By the time Attenborough arrived in Los Angeles to sign the contract, Eberts already had a shooting schedule and crew waiting. All that was left to do was cast the lead.
Alec Guinness (now a household name due to ‘Star Wars’) was still offered the part, but said he was “too old and too fat” to play Gandhi. Albert Finney, Peter Finch, and Anthony Hopkins all passed on it as well. British actor John Hurt was everyone’s favorite for the part; he was thin enough and had a darker complexion than most. But a lifetime of playing rugby had given him these massive thighs … it just wouldn’t work.
Attenborough’s son had seen someone in a local play who he thought would work. His name was Krishna Pandit Bhanji, and he was half Indian. Although he had never worked in film before, his audition jumped out at everyone present. He was hired on the spot, but first he had one request.

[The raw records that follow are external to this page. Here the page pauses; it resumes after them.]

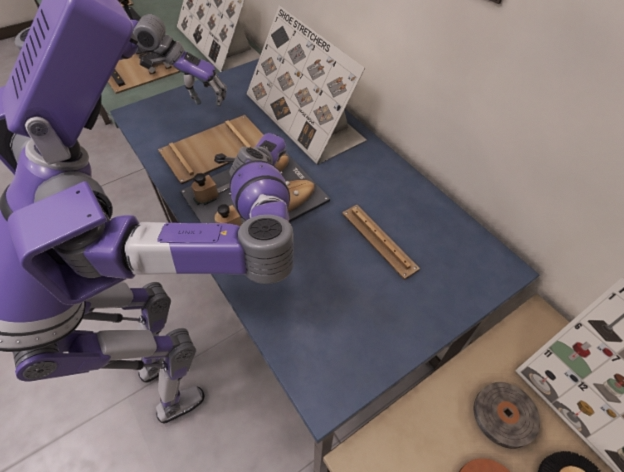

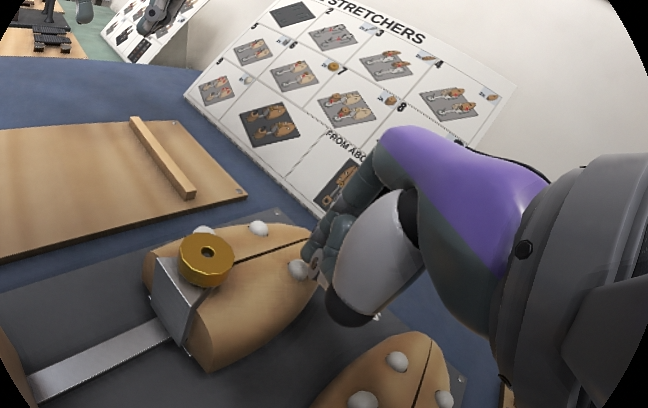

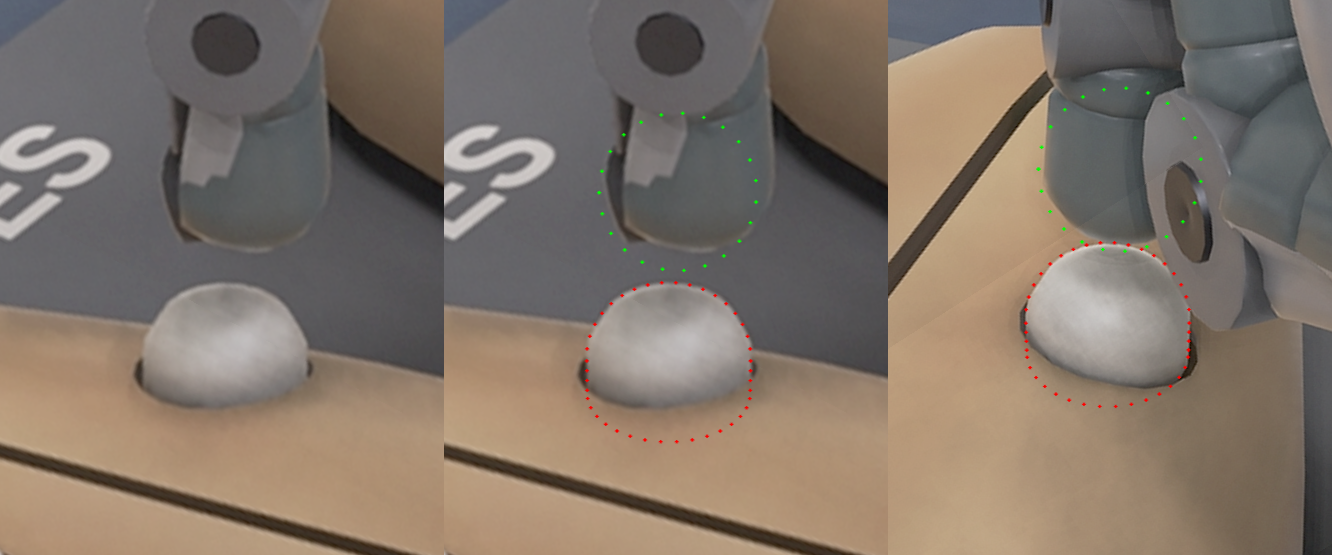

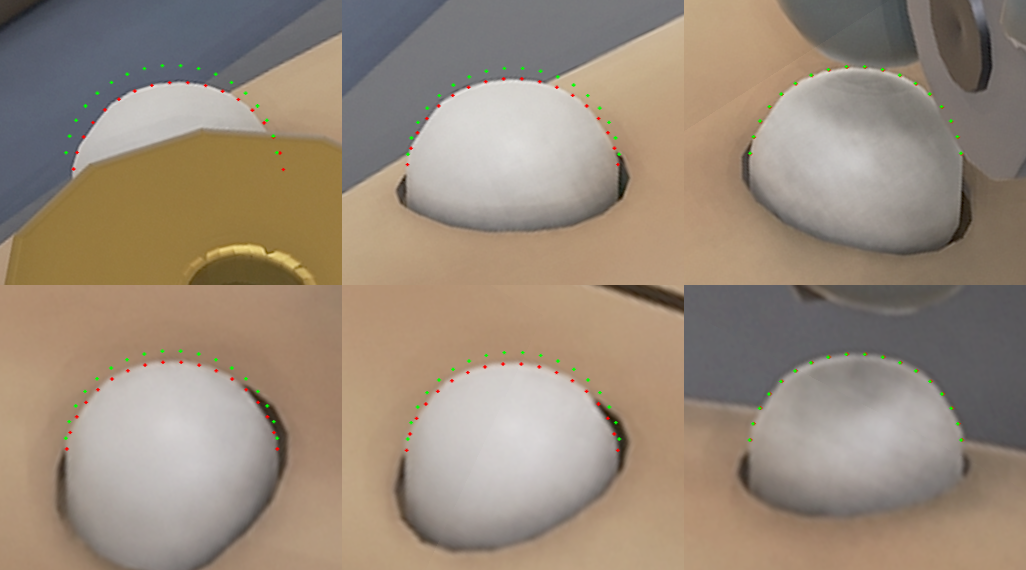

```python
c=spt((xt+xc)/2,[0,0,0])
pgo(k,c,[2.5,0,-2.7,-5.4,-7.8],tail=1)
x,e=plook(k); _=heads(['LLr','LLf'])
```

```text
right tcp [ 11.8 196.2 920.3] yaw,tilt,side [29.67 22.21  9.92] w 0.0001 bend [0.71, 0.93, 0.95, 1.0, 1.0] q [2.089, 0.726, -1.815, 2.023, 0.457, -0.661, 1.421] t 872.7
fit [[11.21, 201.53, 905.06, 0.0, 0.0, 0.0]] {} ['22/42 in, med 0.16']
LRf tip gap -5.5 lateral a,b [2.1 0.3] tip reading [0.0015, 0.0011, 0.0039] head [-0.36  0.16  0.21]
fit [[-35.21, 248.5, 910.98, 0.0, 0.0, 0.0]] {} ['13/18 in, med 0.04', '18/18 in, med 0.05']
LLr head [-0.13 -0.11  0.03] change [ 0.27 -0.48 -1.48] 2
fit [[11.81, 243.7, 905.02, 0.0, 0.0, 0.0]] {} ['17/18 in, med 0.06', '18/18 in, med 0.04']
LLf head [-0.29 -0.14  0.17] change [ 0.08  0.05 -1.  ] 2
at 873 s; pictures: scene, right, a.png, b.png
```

Could he appear under his stage name — Ben Kingsley.
After a private screening for Prince Charles and Princess Diana, ‘Gandhi’ premiered in New Delhi in November of 1982. It opened across North America in early 1983, and then the rest of the world. It was nominated for eleven Academy Awards (winning eight), and was one of the highest grossing films ever made.
Attenborough dedicated the film to Motilal Kothari, Jawaharlal Nehru, and Lord Lois Mountbatten. It had only taken him 20 years to make.